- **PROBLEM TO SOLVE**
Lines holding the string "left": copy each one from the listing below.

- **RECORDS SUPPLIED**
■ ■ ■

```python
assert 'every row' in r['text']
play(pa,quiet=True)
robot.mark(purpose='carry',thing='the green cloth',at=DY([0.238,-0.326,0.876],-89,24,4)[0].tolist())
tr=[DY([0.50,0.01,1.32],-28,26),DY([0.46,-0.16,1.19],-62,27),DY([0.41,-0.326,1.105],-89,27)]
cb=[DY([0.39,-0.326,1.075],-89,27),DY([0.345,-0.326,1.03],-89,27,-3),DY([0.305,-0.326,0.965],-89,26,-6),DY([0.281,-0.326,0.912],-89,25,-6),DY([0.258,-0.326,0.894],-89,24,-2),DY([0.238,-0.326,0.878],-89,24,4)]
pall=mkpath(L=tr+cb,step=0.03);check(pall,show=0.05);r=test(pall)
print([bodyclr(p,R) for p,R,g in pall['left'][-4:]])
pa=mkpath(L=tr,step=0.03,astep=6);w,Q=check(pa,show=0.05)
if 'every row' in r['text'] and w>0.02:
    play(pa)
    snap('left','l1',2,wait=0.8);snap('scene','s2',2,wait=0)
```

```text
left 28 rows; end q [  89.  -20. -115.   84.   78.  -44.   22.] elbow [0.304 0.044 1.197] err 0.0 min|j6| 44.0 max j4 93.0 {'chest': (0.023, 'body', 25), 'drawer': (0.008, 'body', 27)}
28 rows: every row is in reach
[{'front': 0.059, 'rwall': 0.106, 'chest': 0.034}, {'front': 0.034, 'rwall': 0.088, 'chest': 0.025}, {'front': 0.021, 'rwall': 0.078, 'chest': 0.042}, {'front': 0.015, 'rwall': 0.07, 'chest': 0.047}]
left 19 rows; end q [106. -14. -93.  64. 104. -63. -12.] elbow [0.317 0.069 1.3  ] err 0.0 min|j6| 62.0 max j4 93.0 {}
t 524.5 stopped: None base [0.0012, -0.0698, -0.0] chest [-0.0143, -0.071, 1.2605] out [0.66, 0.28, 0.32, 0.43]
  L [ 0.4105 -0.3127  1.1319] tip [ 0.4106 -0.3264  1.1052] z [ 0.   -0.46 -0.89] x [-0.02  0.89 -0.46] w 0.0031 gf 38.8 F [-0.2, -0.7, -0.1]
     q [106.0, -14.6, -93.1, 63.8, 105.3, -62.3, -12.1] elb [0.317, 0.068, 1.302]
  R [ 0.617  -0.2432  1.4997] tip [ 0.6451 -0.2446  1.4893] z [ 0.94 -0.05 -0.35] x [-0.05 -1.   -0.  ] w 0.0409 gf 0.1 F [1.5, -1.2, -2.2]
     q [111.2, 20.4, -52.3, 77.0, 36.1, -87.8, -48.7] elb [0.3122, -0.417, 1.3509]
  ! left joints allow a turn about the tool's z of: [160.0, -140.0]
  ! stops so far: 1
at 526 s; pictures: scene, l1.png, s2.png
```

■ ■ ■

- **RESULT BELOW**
print([bodyclr(p,R) for p,R,g in pall['left'][-4:]])
    snap('left','l1',2,wait=0.8);snap('scene','s2',2,wait=0)
left 28 rows; end q [  89.  -20. -115.   84.   78.  -44.   22.] elbow [0.304 0.044 1.197] err 0.0 min|j6| 44.0 max j4 93.0 {'chest': (0.023, 'body', 25), 'drawer': (0.008, 'body', 27)}
left 19 rows; end q [106. -14. -93.  64. 104. -63. -12.] elbow [0.317 0.069 1.3  ] err 0.0 min|j6| 62.0 max j4 93.0 {}
  ! left joints allow a turn about the tool's z of: [160.0, -140.0]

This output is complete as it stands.